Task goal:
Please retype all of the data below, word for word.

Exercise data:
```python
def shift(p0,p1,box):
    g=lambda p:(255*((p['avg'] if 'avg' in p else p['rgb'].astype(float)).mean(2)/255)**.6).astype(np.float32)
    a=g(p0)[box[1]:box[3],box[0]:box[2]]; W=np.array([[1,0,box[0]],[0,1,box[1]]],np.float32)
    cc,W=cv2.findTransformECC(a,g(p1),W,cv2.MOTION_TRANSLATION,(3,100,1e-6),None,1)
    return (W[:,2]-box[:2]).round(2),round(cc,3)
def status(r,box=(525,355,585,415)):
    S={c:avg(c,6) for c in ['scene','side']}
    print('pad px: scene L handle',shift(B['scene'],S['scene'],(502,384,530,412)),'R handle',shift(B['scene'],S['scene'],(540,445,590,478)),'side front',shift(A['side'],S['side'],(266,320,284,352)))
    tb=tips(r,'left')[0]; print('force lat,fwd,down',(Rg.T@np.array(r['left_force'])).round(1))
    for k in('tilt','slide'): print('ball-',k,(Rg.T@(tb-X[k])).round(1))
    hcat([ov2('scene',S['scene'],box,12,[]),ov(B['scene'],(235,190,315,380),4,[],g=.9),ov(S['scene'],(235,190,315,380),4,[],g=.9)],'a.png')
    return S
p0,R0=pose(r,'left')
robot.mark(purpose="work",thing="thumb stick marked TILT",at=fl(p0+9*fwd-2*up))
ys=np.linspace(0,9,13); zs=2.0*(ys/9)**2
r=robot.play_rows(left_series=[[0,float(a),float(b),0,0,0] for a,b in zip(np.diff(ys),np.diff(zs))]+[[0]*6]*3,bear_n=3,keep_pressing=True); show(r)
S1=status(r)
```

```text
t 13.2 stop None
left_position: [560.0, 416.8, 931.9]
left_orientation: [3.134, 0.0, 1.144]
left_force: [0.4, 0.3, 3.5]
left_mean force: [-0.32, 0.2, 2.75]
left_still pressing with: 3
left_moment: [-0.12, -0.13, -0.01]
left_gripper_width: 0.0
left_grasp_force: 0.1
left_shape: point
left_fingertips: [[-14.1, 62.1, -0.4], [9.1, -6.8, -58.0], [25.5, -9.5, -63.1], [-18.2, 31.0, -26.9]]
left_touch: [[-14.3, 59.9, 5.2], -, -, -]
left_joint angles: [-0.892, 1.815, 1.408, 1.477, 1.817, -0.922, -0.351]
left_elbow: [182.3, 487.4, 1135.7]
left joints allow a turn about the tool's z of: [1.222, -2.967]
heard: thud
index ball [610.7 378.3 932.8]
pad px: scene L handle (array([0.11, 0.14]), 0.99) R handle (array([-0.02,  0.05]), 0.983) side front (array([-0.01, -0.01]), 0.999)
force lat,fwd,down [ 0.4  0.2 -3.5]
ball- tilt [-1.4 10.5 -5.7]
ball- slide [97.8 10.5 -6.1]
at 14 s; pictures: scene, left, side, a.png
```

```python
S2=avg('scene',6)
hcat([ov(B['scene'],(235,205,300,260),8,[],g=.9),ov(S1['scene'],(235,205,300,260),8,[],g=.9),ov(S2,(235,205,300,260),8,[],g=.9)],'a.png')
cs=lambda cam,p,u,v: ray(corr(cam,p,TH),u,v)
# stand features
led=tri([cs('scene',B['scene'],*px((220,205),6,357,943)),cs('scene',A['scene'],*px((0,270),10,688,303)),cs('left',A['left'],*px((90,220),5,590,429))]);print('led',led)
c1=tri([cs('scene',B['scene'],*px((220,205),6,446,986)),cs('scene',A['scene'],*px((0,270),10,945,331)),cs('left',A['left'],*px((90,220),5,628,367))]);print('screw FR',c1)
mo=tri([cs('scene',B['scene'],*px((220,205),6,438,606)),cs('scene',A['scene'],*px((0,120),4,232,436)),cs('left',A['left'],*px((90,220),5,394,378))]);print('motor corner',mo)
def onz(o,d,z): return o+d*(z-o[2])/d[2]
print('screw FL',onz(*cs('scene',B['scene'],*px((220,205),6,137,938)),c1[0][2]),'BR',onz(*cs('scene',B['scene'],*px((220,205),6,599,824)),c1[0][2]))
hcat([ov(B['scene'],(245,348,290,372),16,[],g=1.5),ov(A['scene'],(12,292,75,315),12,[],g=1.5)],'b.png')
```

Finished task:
```python
def shift(p0,p1,box):
    g=lambda p:(255*((p['avg'] if 'avg' in p else p['rgb'].astype(float)).mean(2)/255)**.6).astype(np.float32)
    a=g(p0)[box[1]:box[3],box[0]:box[2]]; W=np.array([[1,0,box[0]],[0,1,box[1]]],np.float32)
    cc,W=cv2.findTransformECC(a,g(p1),W,cv2.MOTION_TRANSLATION,(3,100,1e-6),None,1)
    return (W[:,2]-box[:2]).round(2),round(cc,3)
def status(r,box=(525,355,585,415)):
    S={c:avg(c,6) for c in ['scene','side']}
    print('pad px: scene L handle',shift(B['scene'],S['scene'],(502,384,530,412)),'R handle',shift(B['scene'],S['scene'],(540,445,590,478)),'side front',shift(A['side'],S['side'],(266,320,284,352)))
    tb=tips(r,'left')[0]; print('force lat,fwd,down',(Rg.T@np.array(r['left_force'])).round(1))
    for k in('tilt','slide'): print('ball-',k,(Rg.T@(tb-X[k])).round(1))
    hcat([ov2('scene',S['scene'],box,12,[]),ov(B['scene'],(235,190,315,380),4,[],g=.9),ov(S['scene'],(235,190,315,380),4,[],g=.9)],'a.png')
    return S
p0,R0=pose(r,'left')
robot.mark(purpose="work",thing="thumb stick marked TILT",at=fl(p0+9*fwd-2*up))
ys=np.linspace(0,9,13); zs=2.0*(ys/9)**2
r=robot.play_rows(left_series=[[0,float(a),float(b),0,0,0] for a,b in zip(np.diff(ys),np.diff(zs))]+[[0]*6]*3,bear_n=3,keep_pressing=True); show(r)
S1=status(r)
```

```text
t 13.2 stop None
left_position: [560.0, 416.8, 931.9]
left_orientation: [3.134, 0.0, 1.144]
left_force: [0.4, 0.3, 3.5]
left_mean force: [-0.32, 0.2, 2.75]
left_still pressing with: 3
left_moment: [-0.12, -0.13, -0.01]
left_gripper_width: 0.0
left_grasp_force: 0.1
left_shape: point
left_fingertips: [[-14.1, 62.1, -0.4], [9.1, -6.8, -58.0], [25.5, -9.5, -63.1], [-18.2, 31.0, -26.9]]
left_touch: [[-14.3, 59.9, 5.2], -, -, -]
left_joint angles: [-0.892, 1.815, 1.408, 1.477, 1.817, -0.922, -0.351]
left_elbow: [182.3, 487.4, 1135.7]
left joints allow a turn about the tool's z of: [1.222, -2.967]
heard: thud
index ball [610.7 378.3 932.8]
pad px: scene L handle (array([0.11, 0.14]), 0.99) R handle (array([-0.02,  0.05]), 0.983) side front (array([-0.01, -0.01]), 0.999)
force lat,fwd,down [ 0.4  0.2 -3.5]
ball- tilt [-1.4 10.5 -5.7]
ball- slide [97.8 10.5 -6.1]
at 14 s; pictures: scene, left, side, a.png
```

```python
S2=avg('scene',6)
hcat([ov(B['scene'],(235,205,300,260),8,[],g=.9),ov(S1['scene'],(235,205,300,260),8,[],g=.9),ov(S2,(235,205,300,260),8,[],g=.9)],'a.png')
cs=lambda cam,p,u,v: ray(corr(cam,p,TH),u,v)
# stand features
led=tri([cs('scene',B['scene'],*px((220,205),6,357,943)),cs('scene',A['scene'],*px((0,270),10,688,303)),cs('left',A['left'],*px((90,220),5,590,429))]);print('led',led)
c1=tri([cs('scene',B['scene'],*px((220,205),6,446,986)),cs('scene',A['scene'],*px((0,270),10,945,331)),cs('left',A['left'],*px((90,220),5,628,367))]);print('screw FR',c1)
mo=tri([cs('scene',B['scene'],*px((220,205),6,438,606)),cs('scene',A['scene'],*px((0,120),4,232,436)),cs('left',A['left'],*px((90,220),5,394,378))]);print('motor corner',mo)
def onz(o,d,z): return o+d*(z-o[2])/d[2]
print('screw FL',onz(*cs('scene',B['scene'],*px((220,205),6,137,938)),c1[0][2]),'BR',onz(*cs('scene',B['scene'],*px((220,205),6,599,824)),c1[0][2]))
hcat([ov(B['scene'],(245,348,290,372),16,[],g=1.5),ov(A['scene'],(12,292,75,315),12,[],g=1.5)],'b.png')
```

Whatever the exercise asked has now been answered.